И это произносил человек, который, судя по всему, вообще не ведал, что такое осмысленное существование! Она с великим трудом удержалась от того, чтобы не хлестануть по его простецки-красивому лицу.
С того самого дня, как этот Джо Фло или как его там сделал ей предложение, она блуждала по коридорам как сомнамбула, раздраженная и сбитая с толку. Однажды она наткнулась на упакованное в комбинезон большое яйцеобразное тело пифии Ольги Семеновны.
— Что случилось, радость моя? — вопросила та, вертя в руках свою вечную картофелину. — Такой вид, будто ты любимую кошку похоронила, да только кошки-то у тебя отродясь не было.
Индия изобразила улыбку и от растерянности выложила всё как есть.
— Это парень из соседней квартиры, — призналась она. Взгляд Ольги-Волги выразил осуждение:
— Да ты что! Неужто этот цыпа-дрипа — как его там зовут-то? Рик Флик, что ли?
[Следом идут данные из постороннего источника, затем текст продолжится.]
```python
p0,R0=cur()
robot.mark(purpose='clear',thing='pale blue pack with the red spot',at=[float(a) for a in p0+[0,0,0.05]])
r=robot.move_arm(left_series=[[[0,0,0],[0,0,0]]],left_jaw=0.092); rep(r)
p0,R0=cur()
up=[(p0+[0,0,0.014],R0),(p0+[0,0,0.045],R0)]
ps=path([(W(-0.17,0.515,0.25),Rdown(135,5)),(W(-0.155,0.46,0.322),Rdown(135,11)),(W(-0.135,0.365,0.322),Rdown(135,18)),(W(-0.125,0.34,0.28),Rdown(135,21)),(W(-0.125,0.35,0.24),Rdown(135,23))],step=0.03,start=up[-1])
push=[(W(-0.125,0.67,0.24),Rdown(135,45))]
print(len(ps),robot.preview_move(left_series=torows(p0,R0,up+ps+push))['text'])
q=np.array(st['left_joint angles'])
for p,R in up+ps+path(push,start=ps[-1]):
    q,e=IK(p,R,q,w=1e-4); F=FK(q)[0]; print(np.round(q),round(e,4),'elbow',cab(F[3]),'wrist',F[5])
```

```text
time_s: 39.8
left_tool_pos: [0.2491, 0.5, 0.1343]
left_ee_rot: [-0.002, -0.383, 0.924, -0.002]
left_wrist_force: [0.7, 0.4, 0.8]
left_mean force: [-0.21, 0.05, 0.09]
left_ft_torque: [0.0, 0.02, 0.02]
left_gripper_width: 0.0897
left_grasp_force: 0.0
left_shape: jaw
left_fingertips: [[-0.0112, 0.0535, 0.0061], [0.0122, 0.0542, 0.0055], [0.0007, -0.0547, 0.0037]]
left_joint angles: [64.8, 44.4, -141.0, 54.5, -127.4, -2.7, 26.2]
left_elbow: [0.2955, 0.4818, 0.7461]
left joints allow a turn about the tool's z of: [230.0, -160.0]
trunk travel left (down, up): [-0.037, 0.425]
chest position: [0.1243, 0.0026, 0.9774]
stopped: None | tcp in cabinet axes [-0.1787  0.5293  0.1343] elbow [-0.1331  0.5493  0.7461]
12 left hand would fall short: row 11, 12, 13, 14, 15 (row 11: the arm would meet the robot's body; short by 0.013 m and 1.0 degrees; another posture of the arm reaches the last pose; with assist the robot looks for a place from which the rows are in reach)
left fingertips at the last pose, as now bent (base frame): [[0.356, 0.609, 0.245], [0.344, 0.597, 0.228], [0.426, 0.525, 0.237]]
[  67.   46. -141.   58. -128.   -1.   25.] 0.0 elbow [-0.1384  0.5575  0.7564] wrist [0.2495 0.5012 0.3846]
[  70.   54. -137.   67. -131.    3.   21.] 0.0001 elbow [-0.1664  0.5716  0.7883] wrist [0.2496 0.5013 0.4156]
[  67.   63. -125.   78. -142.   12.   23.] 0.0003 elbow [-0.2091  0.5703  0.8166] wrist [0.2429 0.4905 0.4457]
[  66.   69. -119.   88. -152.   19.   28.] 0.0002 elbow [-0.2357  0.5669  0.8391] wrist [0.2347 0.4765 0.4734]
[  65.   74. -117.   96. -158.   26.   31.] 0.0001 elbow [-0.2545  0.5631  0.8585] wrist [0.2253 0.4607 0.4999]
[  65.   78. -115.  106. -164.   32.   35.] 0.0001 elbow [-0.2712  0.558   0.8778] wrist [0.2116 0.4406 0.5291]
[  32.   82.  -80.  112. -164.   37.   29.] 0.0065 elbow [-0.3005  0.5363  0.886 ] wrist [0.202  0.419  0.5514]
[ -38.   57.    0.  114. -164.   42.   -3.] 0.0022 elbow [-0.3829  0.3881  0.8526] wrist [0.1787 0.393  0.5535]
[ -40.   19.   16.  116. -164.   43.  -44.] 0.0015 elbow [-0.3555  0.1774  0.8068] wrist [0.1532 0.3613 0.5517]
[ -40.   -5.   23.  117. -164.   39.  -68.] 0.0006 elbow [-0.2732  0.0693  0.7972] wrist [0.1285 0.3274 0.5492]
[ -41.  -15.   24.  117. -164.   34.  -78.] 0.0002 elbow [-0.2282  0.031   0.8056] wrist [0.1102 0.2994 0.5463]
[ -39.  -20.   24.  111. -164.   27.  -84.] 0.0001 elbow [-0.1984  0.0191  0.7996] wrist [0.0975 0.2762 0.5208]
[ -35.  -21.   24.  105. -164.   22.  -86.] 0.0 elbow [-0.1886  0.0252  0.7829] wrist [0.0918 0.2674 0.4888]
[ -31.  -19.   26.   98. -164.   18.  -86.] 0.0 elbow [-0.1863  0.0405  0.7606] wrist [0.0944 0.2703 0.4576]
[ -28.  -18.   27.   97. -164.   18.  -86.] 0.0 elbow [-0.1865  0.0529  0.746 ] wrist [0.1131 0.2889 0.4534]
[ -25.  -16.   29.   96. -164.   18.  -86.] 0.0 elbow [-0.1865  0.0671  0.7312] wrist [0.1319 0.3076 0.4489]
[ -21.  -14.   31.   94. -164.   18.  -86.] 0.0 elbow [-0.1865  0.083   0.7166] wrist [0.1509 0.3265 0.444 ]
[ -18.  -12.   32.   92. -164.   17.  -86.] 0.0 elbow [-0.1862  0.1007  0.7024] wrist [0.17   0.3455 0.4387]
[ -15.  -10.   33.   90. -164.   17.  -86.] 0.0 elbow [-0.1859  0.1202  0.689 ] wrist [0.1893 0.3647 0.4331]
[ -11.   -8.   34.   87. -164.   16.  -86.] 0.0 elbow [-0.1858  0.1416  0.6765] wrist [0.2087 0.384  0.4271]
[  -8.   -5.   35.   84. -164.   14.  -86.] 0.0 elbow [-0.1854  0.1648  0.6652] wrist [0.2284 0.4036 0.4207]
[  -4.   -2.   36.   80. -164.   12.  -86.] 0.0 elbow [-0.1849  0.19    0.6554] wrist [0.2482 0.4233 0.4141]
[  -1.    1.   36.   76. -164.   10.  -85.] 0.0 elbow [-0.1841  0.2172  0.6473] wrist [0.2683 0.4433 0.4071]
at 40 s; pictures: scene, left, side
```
Индия молча кивнула, и тогда Ольга воинственно проговорила:
— Он к тебе пристает? Ты скажи только слово — и пикнуть не успеет, как вылетит отсюда с пером в заднице. Пусть не думает, будто у него в штанах что-то такое сверхмощное, чего мы тут у себя на Беверли никогда не видали! Нет, милок, можешь оставить свое хозяйство при себе, нам оно ни к чему — я так скажу!
Индия тряхнула головой:
— Да нет, он замуж меня зовет.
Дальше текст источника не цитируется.